Object[] is a reasonable data type for ARRAY, but not for MULTISET. I think that you need a java.util.Set for it. MULTISET is an unordered collection in SQL.

JDBC (but not the SQL Standard) has a special type for XML values. Some databases (but not the SQL Standard) have special type(s) for JSON values. In the standard they are data type format clauses and base data type is a some character or binary string data type.

How DISTINCT and user-defined data types are represented?

Why precision and scale are mentioned in few data types, but aren't mentioned in other data types that also have parameters?

Originally posted by @katzyn in https://github.com/r2dbc/r2dbc-h2/issues/78#issuecomment-496252184

mp911de commented 5 years ago

Thanks for your feedback. I took a look at the mapping and your comments. Please find my responses in-line.

BINARY / VARBINARY is questionable. JDBC uses byte[].

Using ByteBuffer allows reuse of pooled buffers. Using ByteBuffer avoids conflicts with arrays of TINYINT.

REAL data type should definitely use java.lang.Float.

Agree, oversight on our side.

Where is DOUBLE PRECISION?

We should add it.

TINYINT

We should add it.

Some databases (MySQL family and maybe some others) have non-standard unsigned integer data types.

R2DBC type mapping is nonexhaustive and should be seen as a guideline for drivers.

Zoned date/time values

We should remove ZonedDateTime from the spec and use OffsetDateTime instead.

OffsetTime

Good point. We should add it.

MULTISET and Set<…>

We try to avoid parametrized types as the type parameter is not available during runtime. Using array types retains type safety.

XML and JSON support

R2DBC SPI is intended as driver-level API and XML documents are mostly textfields or binary streams. JSON and XML manipulation are potentially the interesting bits.
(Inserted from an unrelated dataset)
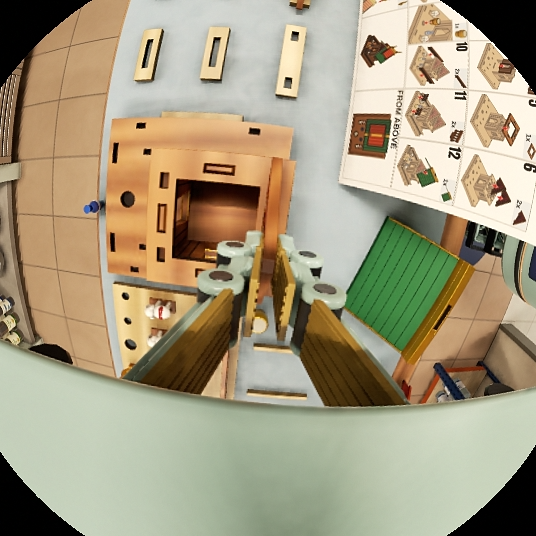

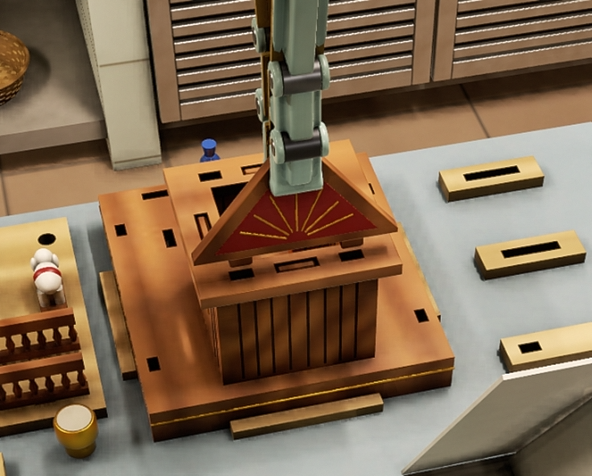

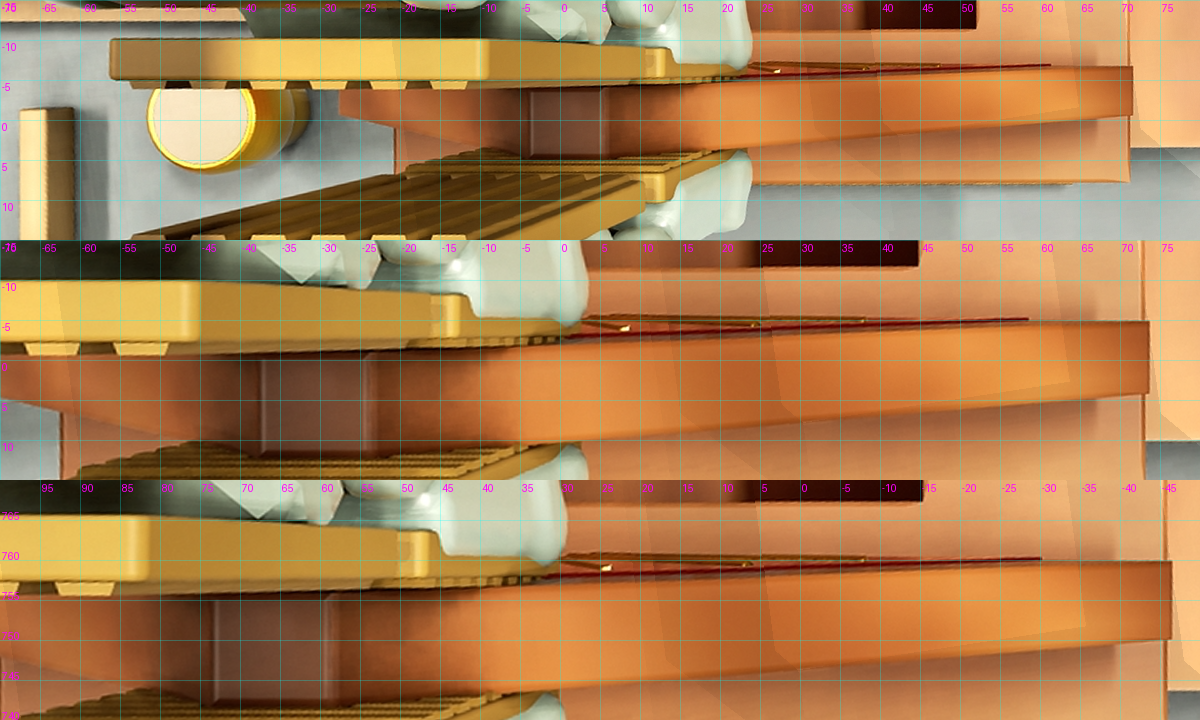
As these things happen in the application or client-layer, we are not affected on SPI level. This leaves us with nothing to do for XML and JSON.

How DISTINCT and user-defined data types are represented

We don't have a specification for that yet and I'd like to postpone UDT's and similar types in the specification until need arises and we get a sufficient number of implementations that would benefit from that spec.

Distinct would probably map to the underlying type. Not sure we need to state the obvious in the spec.

Why precision and scale are mentioned in few data types, but aren't mentioned in other data types that also have parameters?

For DECIMAL and FLOAT parameters are mentioned to explain impact on the type mapping/properties. Other types don't feature a change of type mapping.

mp911de commented 5 years ago

@katzyn I opened PR #100 to address your findings. Care to have a look?